Neon Prayers
By Armando Quesada Webb
After exploring rural Brazil in Ventos de Agosto (Winds of August) and Boi Neon (Neon Bull), Gabriel Mascaro turns his attention to the city, speculating for the first time in his career about the future of the South American nation, even as he dissects its current social and political state.
It is the year 2027 and Brazil has become a secular country, though permeated more than ever by Christian ideas and values. In these circumstances, Joanna, a deeply religious woman, uses her position in a notary public’s office to try to keep couples from getting divorced.
Mascaro injects his film with a retro esthetic that invades the screen from the moment of the hypnotic opening credits: synthesizers, neon lights, vivid fluorescent colors. The photographic approach contrasts with the atmosphere of the churches and bureaucratic buildings where the action of the film unfolds. In his visual presentation, the director plays lavishly with colors and sensations, maintaining his trademark style. As in Mascaro’s last film, the Mexican Diego García is the director of photography. The two of them follow up on several of the resources employed in Boi Neon, such as the use of wide takes, with the camera placed far from the characters, who rarely enter the foreground. In his examination of Brazil’s near future, the filmmaker is little concerned with technological development, focusing rather on the cultural and social changes that may come of the consolidation of a theocracy. With no need to make any direct references to the contemporary political situation, DIVINO AMOR (Divine Love) represents nevertheless a scathing critique of the expansion of Protestant Christianity among the far right in Latin America, embodied in present-day Brazil by President Jair Bolsonaro.

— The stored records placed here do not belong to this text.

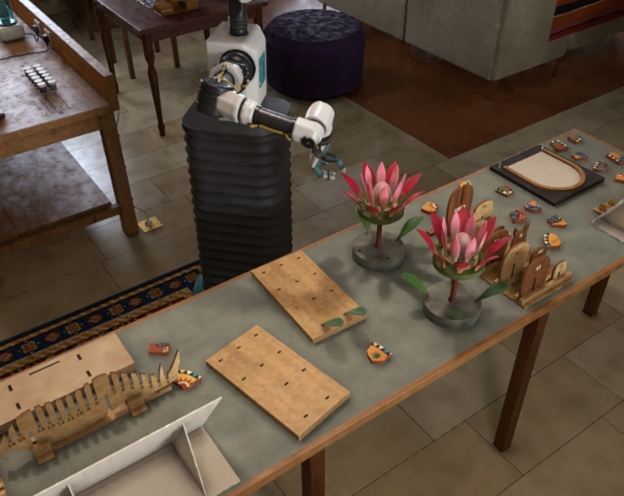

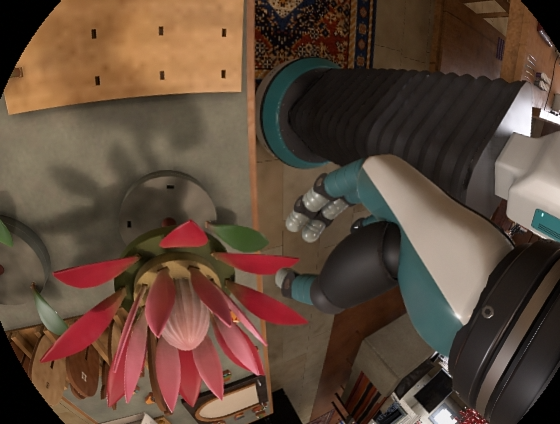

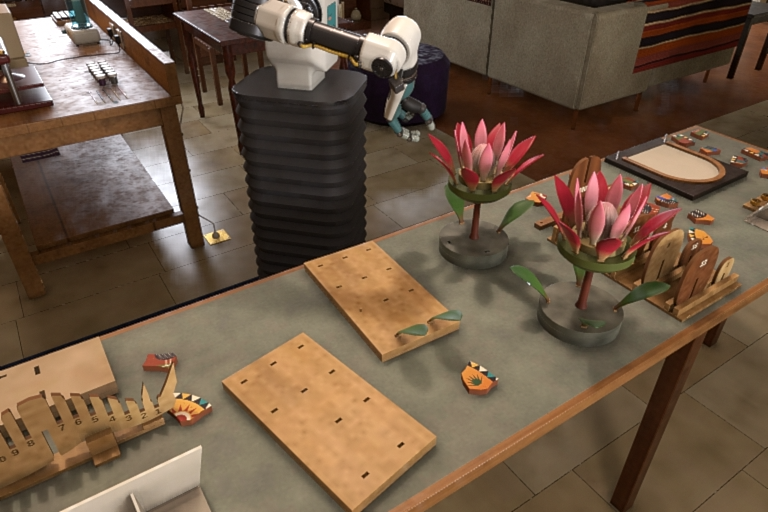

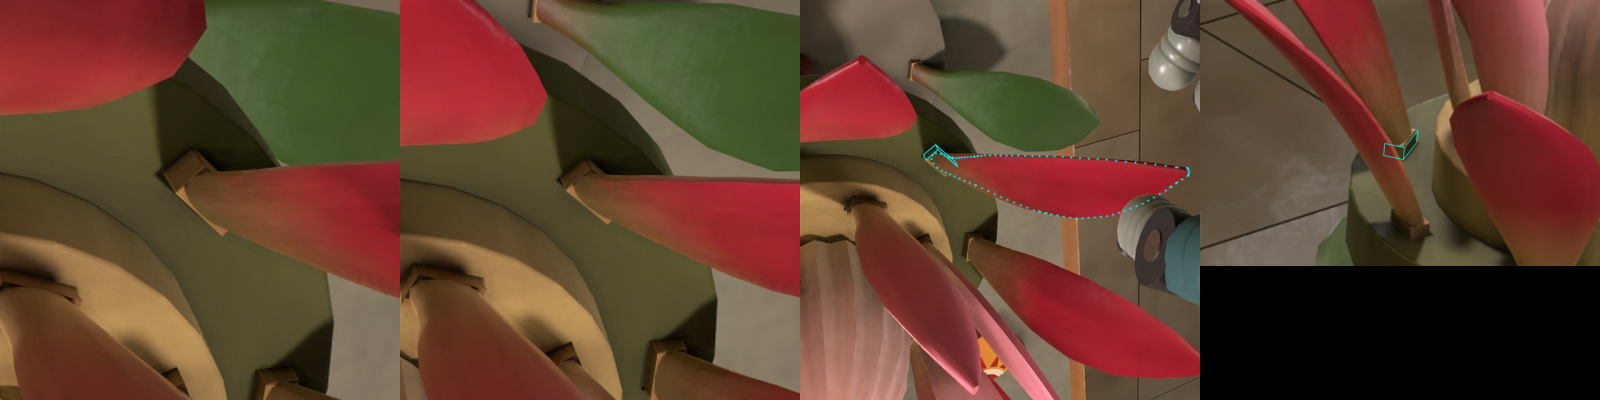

“The government must protect life.” This is one of many conservative slogans that Bolsonaro has wielded to move forward his agenda. Although absolute government control over people’s bodies seems the stuff of dystopias, it remains a danger in Latin America. Mascaro’s vision of the future can sometimes seem alarming close. Even the “self-blessing” rituals in which the main character engages, which might seem to suggest a satire of religious fanaticism, already actually exist in several Latin American countries, a result of the unbridled spread of neo- Pentecostalism. In the future imagined by Mascaro, all sectors of Brazilian society, in all their contrasting variety, are unified under governmental control. Conservatives appropriate pop culture in order to appeal to young people and transform religion into a celebration of excess. When not even sex and partying can escape neo-Pentecostal domination, totalitarianism is just around the corner.